Ich wünsche mir für mein Handicap noch wesentlich mehr Toleranz, vielleicht aber auch einfach mal gesellschaftliches Interesse; dass mal jemand richtig ernsthaft und etwas tiefsinniger wissen möchte, was hinter all den Problemen steckt, die uns ADHSler so plagen. NACHFRAGEN! SICH ERKUNDIGEN! Zeigen, dass einem etwas an den Problemen und Herausforderungen Anderer liegt. Ein bisschen mehr Toleranz und harmonisches Miteinander könnte in der Tat so einfach sein, würden Viele sich nicht nur an Vorurteilen, haltlosen Theorien und Dogmatismus festbeißen, sondern einfach mal interessiert und unvoreingenommen mit jenen Menschen reden anstatt sie mit anmaßender Besserwisserei auf die Palme zu bringen. Das wäre noch viel viel wirkungsvoller, als jedes Jahr 5.000 neue Sachbücher über ADHS auf den Markt zu bringen, die sowieso größtenteils niemand liest.

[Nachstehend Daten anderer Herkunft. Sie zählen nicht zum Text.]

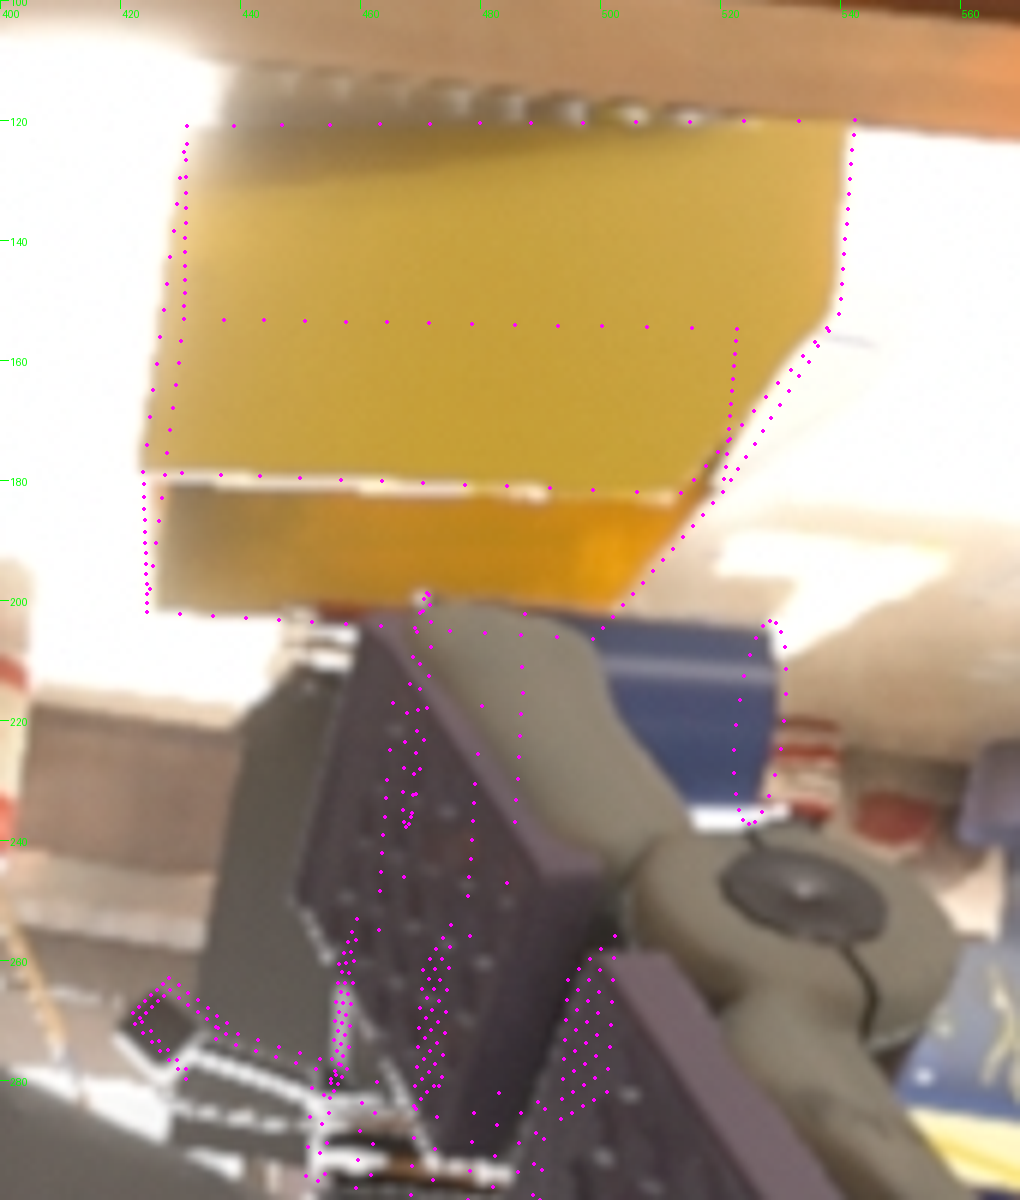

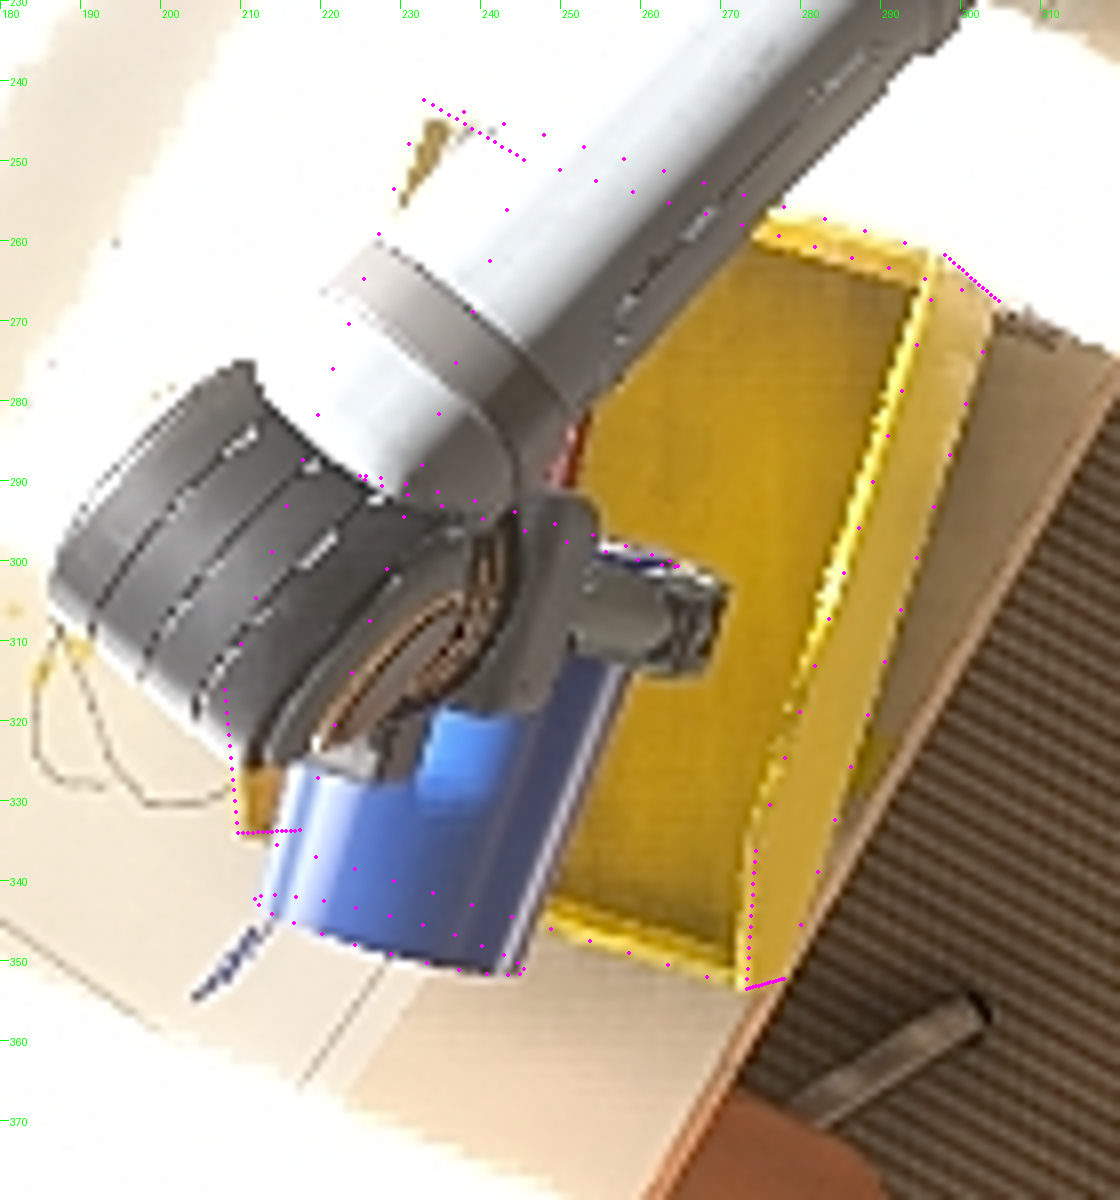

Ich habe jedenfalls um die 30 Jahre lang kein wirklich sinnbringendes und erfüllendes Leben gehabt wegen meinem bis knapp in die Vierziger unerkannten ADHS-Dämon. Und wenigstens für die nächsten 30 Jahre hätte ich eigentlich gerne nochmal eins. Zum Glück konnte ich durch viel anderweitig neurodivergenten, aber auch therapeutischen Zuspruch mittlerweile als Autor und speziell in der Aufklärungsarbeit einigermaßen meinen Frieden finden und mich weiterentwickeln.
Schicksale wie meines, wünsche ich aber definitiv NIEMANDEM mehr. Und mit dem heutigen Stand der Wissenschaft dürfte es solche extrem Spätdiagnostizierten auch eigentlich gar nicht mehr geben.
Ich werde mich zumindest weiterhin selbstlos mit Schrift, Kreativität und Kunst dafür einsetzen, dass es zeitnahe soweit kommt, dass all wir Neurodivergenten mutig, achtsam und in Einklang mit der neurotypischen Masse leben können. Ohne Stigma - ohne Rechtfertigung - ohne Ausgrenzung!
Und dass sich idealerweise der vorwurfsvolle und wertende Unterton solcher Floskeln wie in der Überschrift, in positivere Leitmotive verändern wird - so ganz nach dem Motto:
»Du bist ... gut so wie du bist! / Du wirst ... deinen Weg finden! / Du hast ... genug Zeit! / Du kannst ... stolz auf dich sein!»